Aber was hat Russland denn anzubieten? Nichts, was die Länder überzeugt. Nur strategischen Egoismus, die permanente Forderung nach eigenen Sicherheiten aber null Programmatik, die die betreffenden Länder irgendwie voranbringt.
"Tretet nicht der NATO bei! Werdet nicht Teil der EU! Tut nichts, was Russlands Interessen zuwiderläuft!" Das ist das Einzige, was aus Moskau kommt.
Da ist man einfach ungeschickt. Die Zeit, wo man im Politbüro oder im Zarenpalast einen Ukas in die Provinzen schickte sind nunmal vorbei. Wenn Russland Einfluss behalten möchte muss es seinen Nachbarn eine attraktive Perspektive bieten. Das versteht man in Moskau aber offensichtlich nicht. Im Gegenteil: man droht. Und wundert sich dann, dass die Bedrohten sich Verbündete suchen.
Das scheint in Moskau gar nicht angekommen zu sein: wie und auf welcher Grundlage sollte 1990 denn "der Westen" eine verbindliche Aussage dazu treffen, dass man "niemals" mit den damals noch nicht ehemaligen WP-Staaten irgendwelche Vereinbarungen trifft?
Und aus welchem Grund hätten sich die USA zu der Versicherung hinreißen lassen sollen, dass sie den uneingeschränkten Machtanspruch der Sowjetunion auf die WP-Staaten akzeptieren? Niemand hat 1990 daran gedacht, dass die Ukraine auf die Idee kommt, NATO- Mitglied zu werden. Da standen zu dem Zeitpunkt sowjetische Atomwaffen.
Der Machtanspruch der Sowjets war damals schon überholt, aber durch Fakten gefestigt. Im Rahmen der Wiedervereinigung konnte es nur um Deutschland gehen, um was denn sonst? 2+4-Verhandlungen negieren die Souveränität Polens, Ungarns, der Tschechoslowakei etc? Das hätte "im Westen" niemand unterschreiben können. Für Deutschland ja, aber der Rest war an den Verhandlungen nicht beteiligt.
Das ist halt das ganz grundsätzliche Problem an Russlands Denke.
Es versteht sowas wie Souveränität gar nicht erst, da es in "Machtbereichen" denkt, es herrscht kein Verständnis dafür, dass Staaten gleichberechtigt einander gegenüberstehen, vor allem Nicht-Atommächte.

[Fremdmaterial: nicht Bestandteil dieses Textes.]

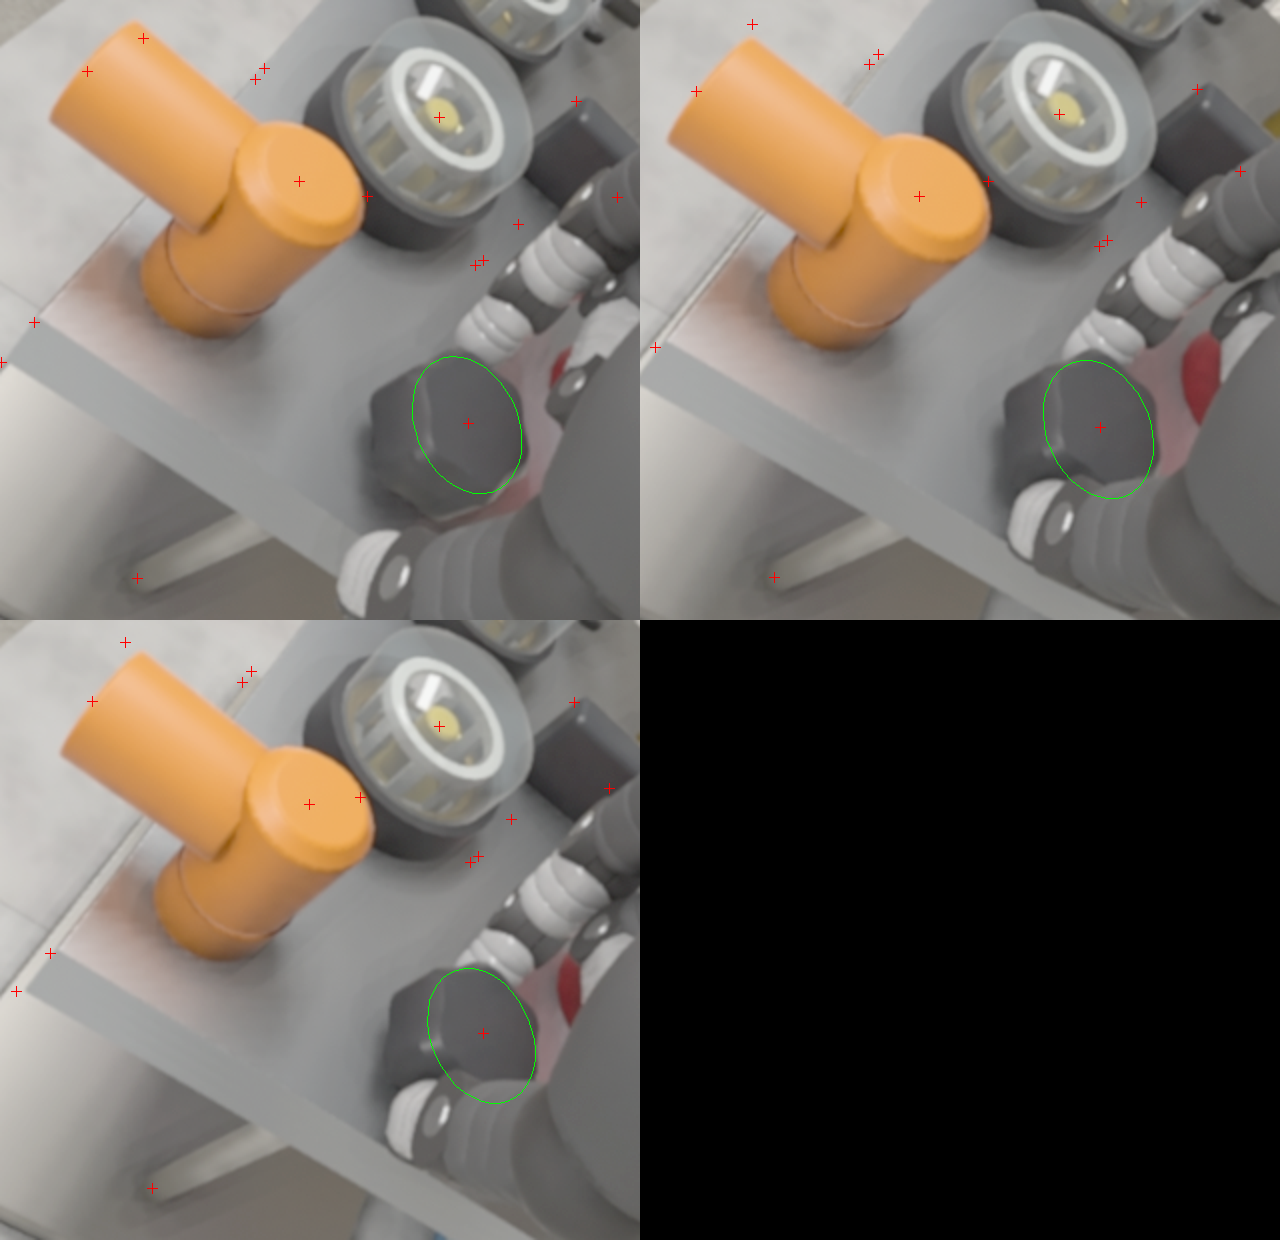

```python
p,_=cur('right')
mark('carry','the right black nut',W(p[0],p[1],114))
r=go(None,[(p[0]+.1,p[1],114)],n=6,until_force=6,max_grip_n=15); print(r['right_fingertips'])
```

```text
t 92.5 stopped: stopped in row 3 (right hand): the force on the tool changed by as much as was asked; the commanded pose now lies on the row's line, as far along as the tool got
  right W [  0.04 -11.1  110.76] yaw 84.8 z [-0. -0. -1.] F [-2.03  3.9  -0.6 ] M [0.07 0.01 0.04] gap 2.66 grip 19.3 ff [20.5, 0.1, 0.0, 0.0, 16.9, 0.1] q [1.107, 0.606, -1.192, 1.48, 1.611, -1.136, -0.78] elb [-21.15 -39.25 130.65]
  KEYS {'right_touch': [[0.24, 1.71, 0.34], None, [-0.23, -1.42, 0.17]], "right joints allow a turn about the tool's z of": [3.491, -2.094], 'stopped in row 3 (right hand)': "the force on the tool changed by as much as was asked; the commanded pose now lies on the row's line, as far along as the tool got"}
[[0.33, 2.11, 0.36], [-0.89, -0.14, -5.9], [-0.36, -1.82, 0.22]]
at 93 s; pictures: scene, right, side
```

Daher wird die Problematik dieser Denkweise gar nicht erst verstanden und die falschen Schlüsse, die man daraus zieht als einzige Selbstverständlichkeit angesehen.
Es gibt nur Russland, Russlands Ansprüche - Fertig. (und Russlands Ansprüche sind hierbei Putins Ansprüche, sowas wie "Das Volk" oder "das beste für die Nation" interessiert niemanden)
Aber bei Putin glaube ich langsam sowieso, wenn man seine Aktionen und Aussagen seit 2014 anschaut, dass der auf dem Weg von Enver Hoxha ist und in immer grössere und absolute Paranoia abrutscht.